I once had someone tell me that I had more will power than anyone she knew.
I guess the reason she said that is because she knew of my 5+ year abstinence from sugar.
She made the comment after I refused some tantalizing dessert she was offering me at a church function.
My first thought was that she didn’t know me very well.
I was flattered by her comment but mostly taken aback. Self-control is something I struggle with. Are self-control and will power synonymous? Maybe not. Maybe they are two different things.
You see, I do not feel like I have very much self-control as I am downing my 7th piece of pizza-something I do every weekend-even after I say to myself, “I am not eating more than 4 pieces of pizza tonight”.
The other day, I cheated on my diet-BIG TIME! Did I mention I was on a diet? The kids requested Kim’s Chocolate Chocolate Chip Muffins for breakfast. Guess who ate two even after a commitment to only eat sugar on the weekends? Guilty. See? No self-control.

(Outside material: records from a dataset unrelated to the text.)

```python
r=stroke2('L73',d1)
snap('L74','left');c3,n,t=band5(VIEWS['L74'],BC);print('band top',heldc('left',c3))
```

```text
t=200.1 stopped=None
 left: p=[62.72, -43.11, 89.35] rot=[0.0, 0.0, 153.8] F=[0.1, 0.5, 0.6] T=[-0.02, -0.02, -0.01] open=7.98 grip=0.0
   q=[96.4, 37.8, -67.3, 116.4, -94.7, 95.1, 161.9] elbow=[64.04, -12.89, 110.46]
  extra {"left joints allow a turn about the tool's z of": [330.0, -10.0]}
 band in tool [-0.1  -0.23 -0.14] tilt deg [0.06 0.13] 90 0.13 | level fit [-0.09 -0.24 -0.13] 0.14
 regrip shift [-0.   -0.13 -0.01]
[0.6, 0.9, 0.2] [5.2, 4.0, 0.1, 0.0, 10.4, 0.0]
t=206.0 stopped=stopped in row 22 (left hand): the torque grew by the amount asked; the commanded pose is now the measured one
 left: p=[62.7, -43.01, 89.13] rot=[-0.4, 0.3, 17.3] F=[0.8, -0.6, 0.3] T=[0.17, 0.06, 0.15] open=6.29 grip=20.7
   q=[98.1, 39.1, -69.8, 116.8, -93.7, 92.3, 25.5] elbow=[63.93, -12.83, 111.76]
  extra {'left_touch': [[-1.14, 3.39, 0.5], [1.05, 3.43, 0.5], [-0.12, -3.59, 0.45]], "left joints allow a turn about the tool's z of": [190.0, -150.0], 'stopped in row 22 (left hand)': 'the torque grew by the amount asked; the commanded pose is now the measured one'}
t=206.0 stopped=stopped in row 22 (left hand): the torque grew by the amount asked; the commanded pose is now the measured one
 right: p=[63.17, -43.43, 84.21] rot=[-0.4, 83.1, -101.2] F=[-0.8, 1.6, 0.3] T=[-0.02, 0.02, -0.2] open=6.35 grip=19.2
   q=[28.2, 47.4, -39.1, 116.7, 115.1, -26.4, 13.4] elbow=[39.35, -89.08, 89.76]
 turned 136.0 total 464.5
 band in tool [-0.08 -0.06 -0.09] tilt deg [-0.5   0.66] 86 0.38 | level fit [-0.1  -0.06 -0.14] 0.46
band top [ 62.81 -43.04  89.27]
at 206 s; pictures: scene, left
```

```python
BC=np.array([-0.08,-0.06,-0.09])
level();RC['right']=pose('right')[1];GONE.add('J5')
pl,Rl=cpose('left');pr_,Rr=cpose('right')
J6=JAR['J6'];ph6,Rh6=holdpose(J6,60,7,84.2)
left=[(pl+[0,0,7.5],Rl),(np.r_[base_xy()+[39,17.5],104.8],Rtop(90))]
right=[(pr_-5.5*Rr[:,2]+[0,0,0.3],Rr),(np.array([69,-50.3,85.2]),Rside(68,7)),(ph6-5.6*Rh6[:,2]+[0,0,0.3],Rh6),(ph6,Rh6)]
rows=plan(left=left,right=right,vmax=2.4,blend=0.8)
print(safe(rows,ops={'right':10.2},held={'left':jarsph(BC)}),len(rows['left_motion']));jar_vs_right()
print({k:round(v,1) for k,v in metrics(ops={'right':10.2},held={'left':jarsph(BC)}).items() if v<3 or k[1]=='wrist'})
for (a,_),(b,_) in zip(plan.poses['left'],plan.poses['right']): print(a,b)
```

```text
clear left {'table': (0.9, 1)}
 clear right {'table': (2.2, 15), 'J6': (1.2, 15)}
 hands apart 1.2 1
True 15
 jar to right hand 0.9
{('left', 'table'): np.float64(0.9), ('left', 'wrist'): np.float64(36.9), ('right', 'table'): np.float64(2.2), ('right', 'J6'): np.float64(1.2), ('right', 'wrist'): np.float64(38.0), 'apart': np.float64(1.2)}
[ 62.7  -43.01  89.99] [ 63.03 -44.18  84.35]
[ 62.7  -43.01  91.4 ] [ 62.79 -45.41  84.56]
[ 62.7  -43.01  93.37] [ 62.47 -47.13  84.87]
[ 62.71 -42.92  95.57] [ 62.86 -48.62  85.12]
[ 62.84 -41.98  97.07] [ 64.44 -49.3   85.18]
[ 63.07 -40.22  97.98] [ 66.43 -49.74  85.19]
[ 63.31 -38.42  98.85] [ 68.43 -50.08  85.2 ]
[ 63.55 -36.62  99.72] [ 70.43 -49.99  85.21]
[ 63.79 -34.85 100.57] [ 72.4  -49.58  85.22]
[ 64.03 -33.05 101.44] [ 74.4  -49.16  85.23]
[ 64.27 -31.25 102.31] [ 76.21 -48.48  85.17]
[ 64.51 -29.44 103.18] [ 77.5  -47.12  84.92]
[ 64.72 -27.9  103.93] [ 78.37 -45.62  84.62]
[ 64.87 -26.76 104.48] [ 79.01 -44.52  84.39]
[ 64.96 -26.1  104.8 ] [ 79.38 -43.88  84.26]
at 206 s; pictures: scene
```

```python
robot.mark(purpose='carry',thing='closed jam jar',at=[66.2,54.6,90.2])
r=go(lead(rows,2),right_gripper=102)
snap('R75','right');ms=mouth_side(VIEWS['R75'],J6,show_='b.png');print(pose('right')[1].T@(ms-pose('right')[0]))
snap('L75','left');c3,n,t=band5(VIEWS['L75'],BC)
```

Later that night I ate several homemade chicken nuggets, homemade seasoned fries, and a peanut butter chocolate shake for dessert.
I had the goal to lose two more pounds this week.
At this rate that goal is slipping into the realm of impossibility.
Unfortunately, my lack of self-control is not limited to food. I also have this seeming inability to live within a budget, frequent episodes of inserting my foot in my mouth, and the all too frequent moments of hollering at my children.
But you know, even though I do not seem to have a lot of self-control, maybe I do have will power. There are many days that I would much rather stay in bed. But I don’t. I get up and “go to work”. There are a lot of times that I just want to give up, but I don’t. I keep going.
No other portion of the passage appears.